Familiar sem noção  o que fazer

Foto: Eric Audras/Onoky/Corbis

Não adianta! Todo mundo tem aquele parente que comete inúmeras gafes nas festas, costuma falar besteiras em público, sem contar aquelas brincadeirinhas e gestos que constrangem qualquer pessoa, não é verdade? Mas e quando ele faz tudo isso na frente das crianças, como sair dessa saia-justa?

Segundo a psicóloga Maria Carbonar cabe aos pais servir de orientadores e esclarecedores do que é certo ou errado no mundo. "Não é sempre que os pais estarão por perto para proteger os filhos. Assim, desde cedo é importante ir mostrando como o mundo é e dar-lhes recursos para que saibam responder e reagir diante das diferentes situações que se apresentem", informa ela.

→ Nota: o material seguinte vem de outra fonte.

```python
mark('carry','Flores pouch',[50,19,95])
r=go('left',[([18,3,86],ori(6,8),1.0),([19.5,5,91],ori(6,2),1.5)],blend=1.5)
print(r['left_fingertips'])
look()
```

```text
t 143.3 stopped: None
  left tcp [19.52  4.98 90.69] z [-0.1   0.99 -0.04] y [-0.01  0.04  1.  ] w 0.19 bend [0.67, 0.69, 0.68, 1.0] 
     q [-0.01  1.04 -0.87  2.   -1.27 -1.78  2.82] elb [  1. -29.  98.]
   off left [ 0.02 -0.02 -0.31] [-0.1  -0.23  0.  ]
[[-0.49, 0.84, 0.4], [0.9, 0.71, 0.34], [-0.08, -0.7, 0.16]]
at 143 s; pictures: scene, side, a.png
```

Para ela uma solução é tentar orientar este familiar como se portar diante de uma criança. "Tente mostrar como é esperado que ele se relacione com a criança, pois muitas vezes é apenas por falta de experiência e não porque a pessoa é inadequada ao ambiente da criança", afirma. Porém, se for uma pessoa sem critérios ou até mesmo desqualificada é melhor manter os pequenos afastados do convívio.

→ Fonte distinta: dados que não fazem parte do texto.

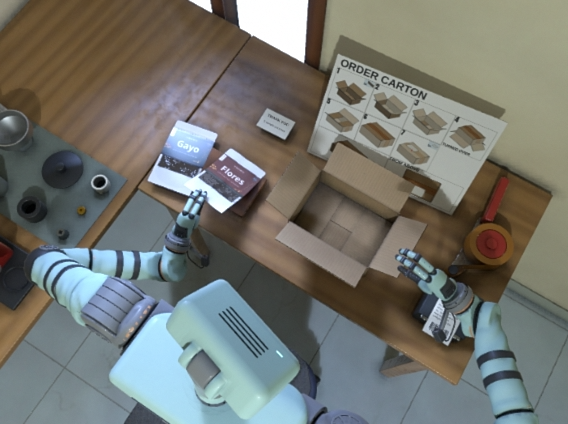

"Ele ou ela estará expondo a criança a um ambiente que não é benéfico para seu desenvolvimento. O pequeno não tem defesa diante da inadequação. Ou ela se encolhe e deixa de se desenvolver ou vai aprender as coisas de um jeito torto", explica a psicóloga.

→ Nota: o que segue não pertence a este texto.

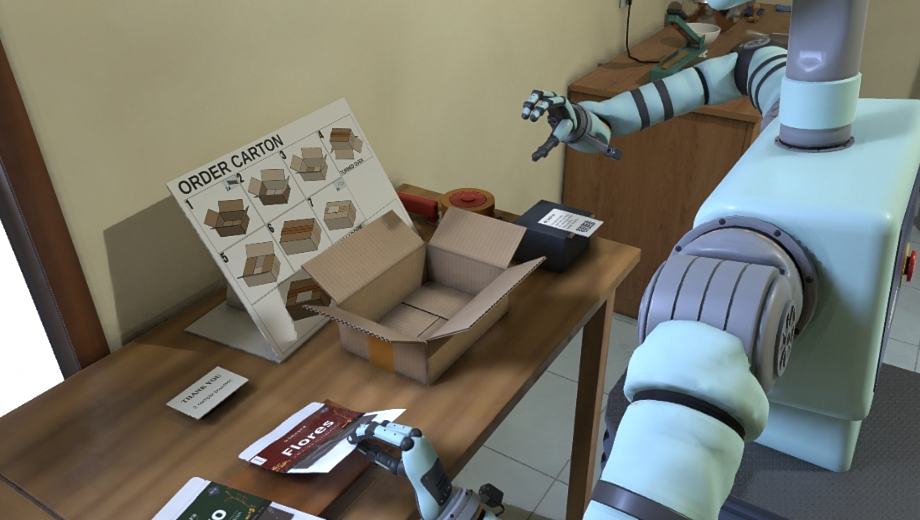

Sendo assim, não é necessário dizer à criança o que o parente não tem de bom para não carregá-la de má impressão, mas sim dizer como as pessoas devem se comportar. "Não precisa falar mal. Apenas utilize o que está sendo visto pela criança para ensiná-la a conhecer e diferenciar um comportamento adequado a ser seguido de outros que não o são, mas que infelizmente no mundo as pessoas nem sempre fazem o que é certo", orienta Maria.

A psicóloga descreve que os familiares devem evitar comportamentos exagerados de qualquer ordem na frente dos pequenos. "Um olhar reprovador muito intenso já é demais para a criança. Gritos ou críticas ou palavras negativas não são úteis e reduzem a possibilidade de aprendizagem, podendo gerar hiperatividade, brigas, gestos obscenos, palavrões etc."

Ela ressalta que as crianças estão ávidas a aprender, se relacionar com outras pessoas, são curiosas e absorvem o mundo como uma esponja. "Se tiverem alguém que funcione como modelo positivo ou ídolo, elas têm grande probabilidade de se desenvolver plenamente e para o bem, de forma a se tornarem pessoas adultas dispostas a enfrentar desafios para dar de si o seu melhor para cooperar com os seus e com o mundo", finaliza Maria Carbonar.